1989 yılı Ekim ayında, Güneş Sistemi’nin en büyük gezegeni Jüpiter’i incelemek amacı ile Galileo sondası uzaya fırlatılmış, 14 yıllık görev süresinin ardından 21 Eylül 2003’te Jüpiter’e düşürülerek bizlere veda eden bu araç, çok sayıda keşfe imza atmıştı.

Jüpiter gezegeni ve uyduları ile ilgili çok önemli keşiflere imza atmış olan bu sonda, Jüpiter’e ulaşana dek rotası gereği bir kez Venüs’ün ve iki kez de Dünya’nın kuvvetli kütle çekim etkisinden hız alarak uzun yolculuğuna başlamış oldu.

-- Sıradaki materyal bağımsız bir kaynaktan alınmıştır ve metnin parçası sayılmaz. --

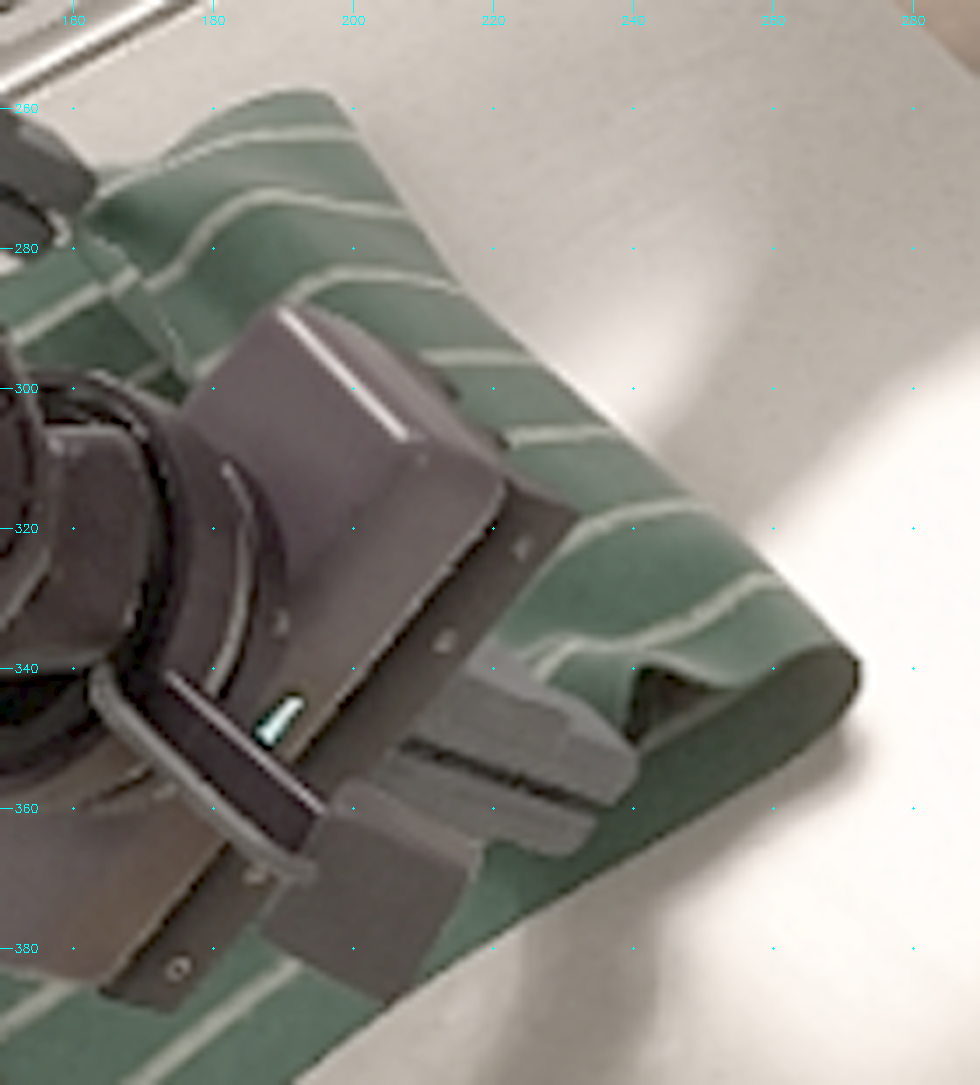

Yolculuğu sırasında Mars ve Jüpiter arasında yer alan Asteroit Kuşağı‘nın da içerisinden geçen Galileo sondası, bu sırada Gaspra ve 243 Ida isimli asteroitlere da yakın ziyaretler gerçekleştirdi. Bu durum, uzaya gönderilen uzay sondaları için de bir ilki oluşturuyordu.

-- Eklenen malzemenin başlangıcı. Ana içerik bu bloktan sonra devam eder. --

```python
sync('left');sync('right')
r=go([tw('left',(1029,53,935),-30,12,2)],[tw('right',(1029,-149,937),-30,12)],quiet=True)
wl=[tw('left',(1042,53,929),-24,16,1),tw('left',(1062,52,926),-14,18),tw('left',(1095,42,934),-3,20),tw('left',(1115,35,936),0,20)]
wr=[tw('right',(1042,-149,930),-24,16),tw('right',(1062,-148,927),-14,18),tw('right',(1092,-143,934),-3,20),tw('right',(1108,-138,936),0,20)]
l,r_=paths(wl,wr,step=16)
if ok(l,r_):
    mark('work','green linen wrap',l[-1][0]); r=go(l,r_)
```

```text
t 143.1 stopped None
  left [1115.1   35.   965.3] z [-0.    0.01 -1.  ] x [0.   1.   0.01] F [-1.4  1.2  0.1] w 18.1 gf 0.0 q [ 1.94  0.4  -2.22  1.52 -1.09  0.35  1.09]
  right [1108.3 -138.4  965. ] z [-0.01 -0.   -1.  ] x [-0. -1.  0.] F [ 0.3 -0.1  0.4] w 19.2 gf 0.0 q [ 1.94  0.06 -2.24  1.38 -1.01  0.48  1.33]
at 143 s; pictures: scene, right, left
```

En üstte gördüğünüz fotoğraf, Galileo sondası tarafından 28 Ağustos 1993 tarihinde çekildi. Yaklaşık 10.500 km’lik bir uzaklıktan çekilen bu fotoğrafta, 243 Ida asteroitinin yüzey şekilleri ve üzerinde yer alan krater oluşumları açıkça görülebilir bir durumdadır.

243 Ida’nın Galileo uzay aracı tarafından alınmış olan detaylı görünümü.

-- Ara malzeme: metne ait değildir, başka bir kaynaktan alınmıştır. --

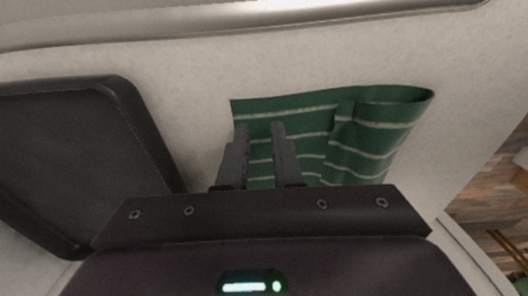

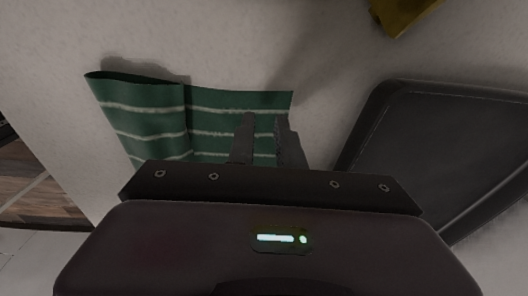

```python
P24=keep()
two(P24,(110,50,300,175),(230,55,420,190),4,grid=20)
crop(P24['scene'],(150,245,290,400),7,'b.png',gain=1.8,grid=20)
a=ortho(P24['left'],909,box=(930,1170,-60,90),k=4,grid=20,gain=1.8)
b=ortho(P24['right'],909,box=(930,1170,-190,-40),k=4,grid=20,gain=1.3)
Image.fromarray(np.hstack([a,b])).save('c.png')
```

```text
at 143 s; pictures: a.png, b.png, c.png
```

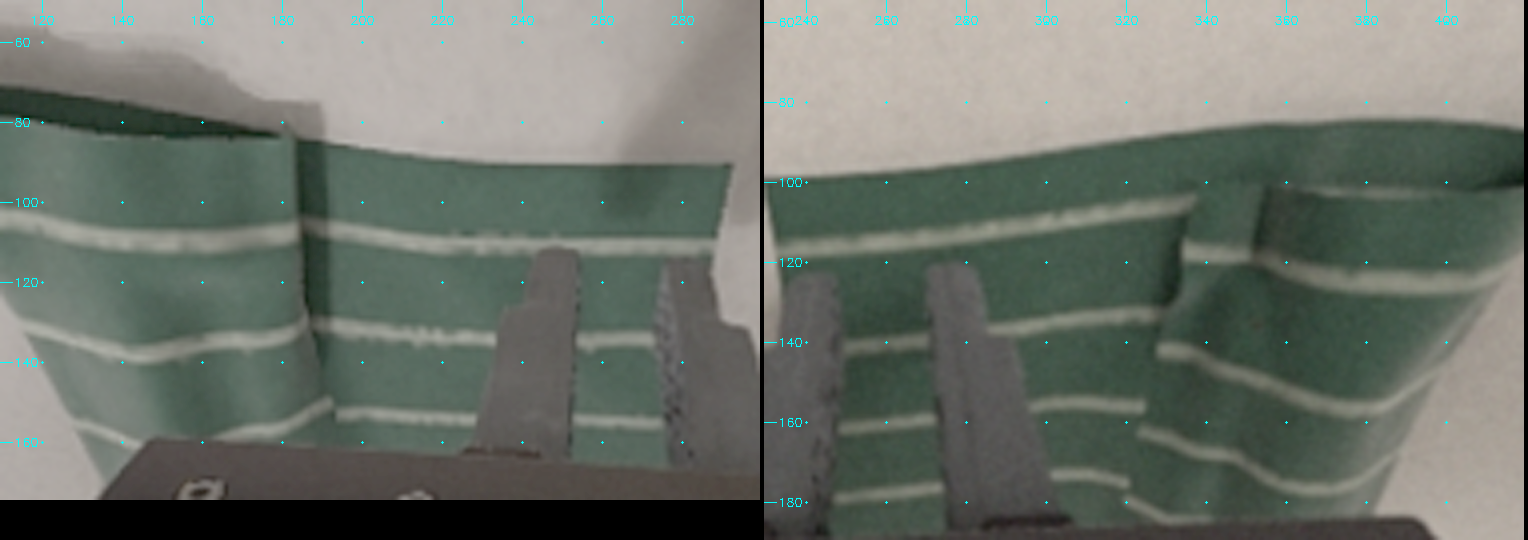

İlk olarak 29 Eylül 1884 yılında Avusturyalı astronom Johann Palisa tarafından keşfedilen Ida, 58×23 km boyutlara sahip, Asteroit Kuşağı’nın iç kısmında yer alan tipik bir S- Tipi asteroittir. S-Tipi asteroitler, yapıları gereği ağırlıklı olarak Silikat (taş/kaya) malzemeden oluşmuş asteroitlerdir. S-Tipi denmesinin sebebi de budur aslında yani Silikatın baş harfiyle adlandırılırlar.

Ida asteroiti, ortalama 429 milyon km uzaklıkta yer aldığı Güneş çevresindeki bir turunu 4,84 yılda tamamlamaktadır ve kendi ekseni etrafındaki bir tur dönüşü da yaklaşık 4,63 saattir.

Uydusu Dactyl

Galieo sondasının iletmiş olduğu fotoğrafları inceleyen program görevlilerinden Ann Harch, asteroit çevresinde dolanmakta olan 1,4 km çapa sahip Dactyl uydusunu keşfetti. İlk tespit edildiğinde 1993(243)1 ismi ile anılan bu uydu, daha sonrasında Yunan Mitolojisi’nde Kaz Dağı’nda (Ida) yaşadığına inanılan bir yaratık olan Dactyl’in adını aldı. Dactyl, aynı zamanda bir asteroite ait bilinen ilk uydu olma özelliği taşımaktadır.

Dactyl’nin, bilim insanları tarafından çevresinde döndüğü Ida asteroiti ile aynı kökenden geldiği düşünülmektedir. Bu durum, daha önceleri Dactyl in Ida’dan kopmuş bir parça olabileceği ihtimalini ortaya koymaktadır.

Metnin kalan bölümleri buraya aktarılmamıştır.